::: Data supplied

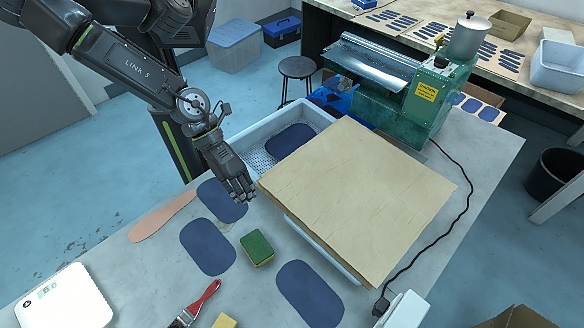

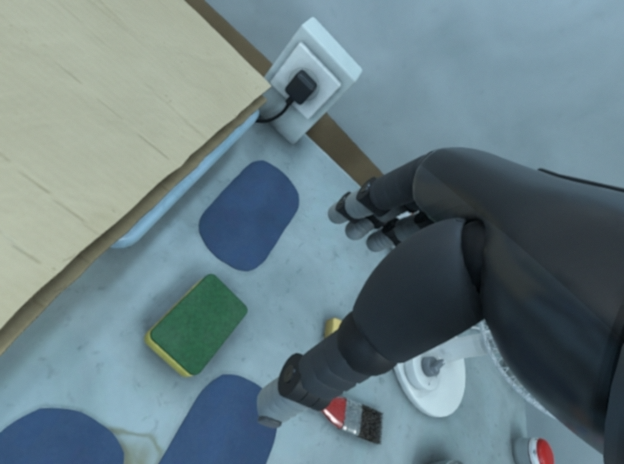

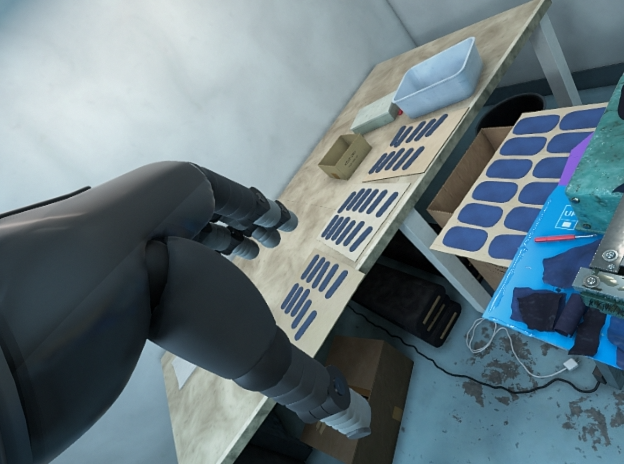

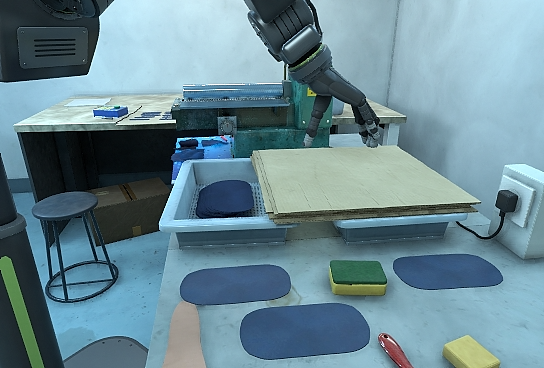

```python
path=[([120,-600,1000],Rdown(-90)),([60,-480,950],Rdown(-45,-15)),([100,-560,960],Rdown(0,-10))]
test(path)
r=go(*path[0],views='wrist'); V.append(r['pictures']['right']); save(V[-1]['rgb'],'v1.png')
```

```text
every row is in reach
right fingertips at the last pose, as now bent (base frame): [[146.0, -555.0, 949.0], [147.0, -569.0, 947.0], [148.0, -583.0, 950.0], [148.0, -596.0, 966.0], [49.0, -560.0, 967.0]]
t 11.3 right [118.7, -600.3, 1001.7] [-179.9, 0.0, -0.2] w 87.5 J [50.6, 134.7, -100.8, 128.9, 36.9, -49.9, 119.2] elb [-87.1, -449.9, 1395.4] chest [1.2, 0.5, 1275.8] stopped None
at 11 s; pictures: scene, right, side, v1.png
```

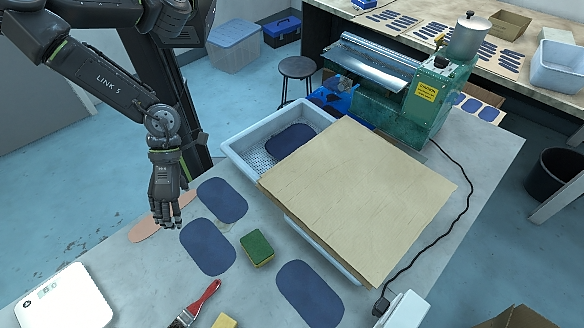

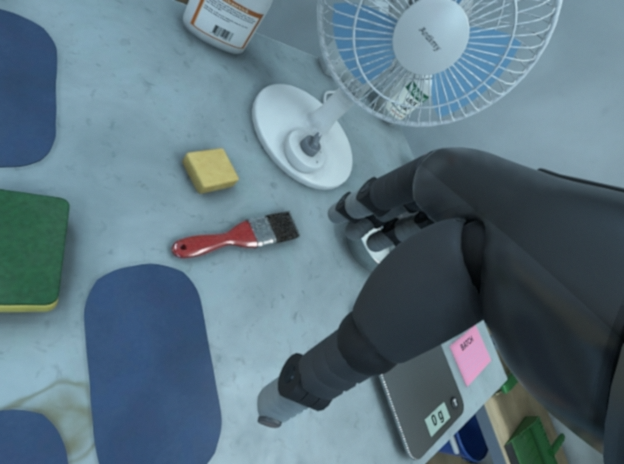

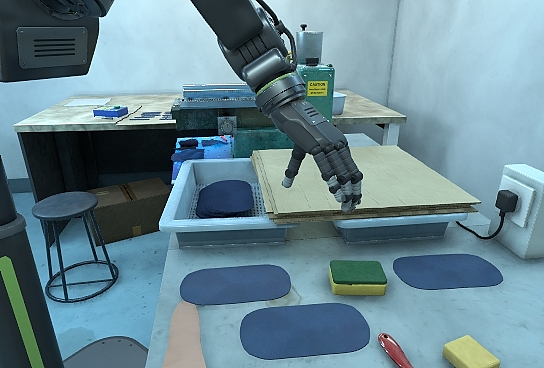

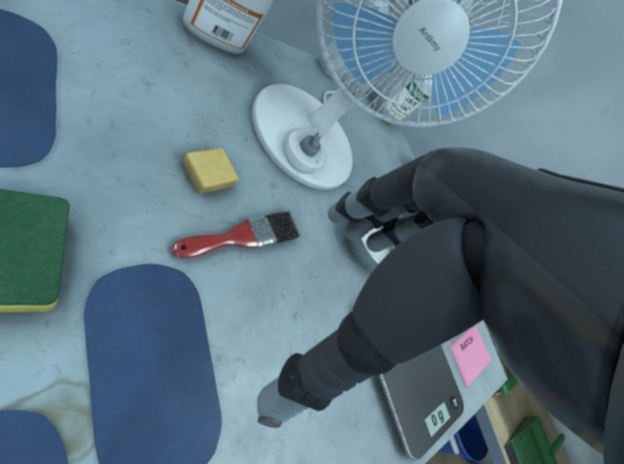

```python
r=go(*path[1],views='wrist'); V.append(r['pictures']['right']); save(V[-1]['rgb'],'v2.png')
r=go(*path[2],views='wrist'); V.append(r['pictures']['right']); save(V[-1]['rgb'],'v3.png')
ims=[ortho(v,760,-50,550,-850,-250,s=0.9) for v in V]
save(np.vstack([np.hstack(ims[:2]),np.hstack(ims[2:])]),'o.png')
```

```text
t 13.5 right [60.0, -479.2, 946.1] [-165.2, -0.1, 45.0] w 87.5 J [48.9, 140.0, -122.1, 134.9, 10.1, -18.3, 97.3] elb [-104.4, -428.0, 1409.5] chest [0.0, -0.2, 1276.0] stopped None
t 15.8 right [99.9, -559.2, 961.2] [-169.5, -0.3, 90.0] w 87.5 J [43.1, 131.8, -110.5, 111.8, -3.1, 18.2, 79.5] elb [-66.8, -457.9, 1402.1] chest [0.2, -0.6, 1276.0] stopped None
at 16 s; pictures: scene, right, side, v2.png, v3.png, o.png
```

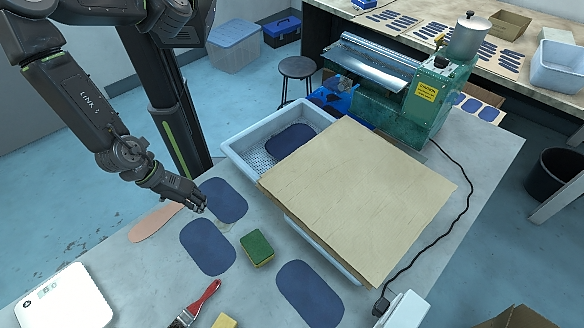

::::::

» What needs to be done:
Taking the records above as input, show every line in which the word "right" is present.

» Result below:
r=go(*path[0],views='wrist'); V.append(r['pictures']['right']); save(V[-1]['rgb'],'v1.png')
right fingertips at the last pose, as now bent (base frame): [[146.0, -555.0, 949.0], [147.0, -569.0, 947.0], [148.0, -583.0, 950.0], [148.0, -596.0, 966.0], [49.0, -560.0, 967.0]]
t 11.3 right [118.7, -600.3, 1001.7] [-179.9, 0.0, -0.2] w 87.5 J [50.6, 134.7, -100.8, 128.9, 36.9, -49.9, 119.2] elb [-87.1, -449.9, 1395.4] chest [1.2, 0.5, 1275.8] stopped None
at 11 s; pictures: scene, right, side, v1.png
r=go(*path[1],views='wrist'); V.append(r['pictures']['right']); save(V[-1]['rgb'],'v2.png')
r=go(*path[2],views='wrist'); V.append(r['pictures']['right']); save(V[-1]['rgb'],'v3.png')
t 13.5 right [60.0, -479.2, 946.1] [-165.2, -0.1, 45.0] w 87.5 J [48.9, 140.0, -122.1, 134.9, 10.1, -18.3, 97.3] elb [-104.4, -428.0, 1409.5] chest [0.0, -0.2, 1276.0] stopped None
t 15.8 right [99.9, -559.2, 961.2] [-169.5, -0.3, 90.0] w 87.5 J [43.1, 131.8, -110.5, 111.8, -3.1, 18.2, 79.5] elb [-66.8, -457.9, 1402.1] chest [0.2, -0.6, 1276.0] stopped None
at 16 s; pictures: scene, right, side, v2.png, v3.png, o.png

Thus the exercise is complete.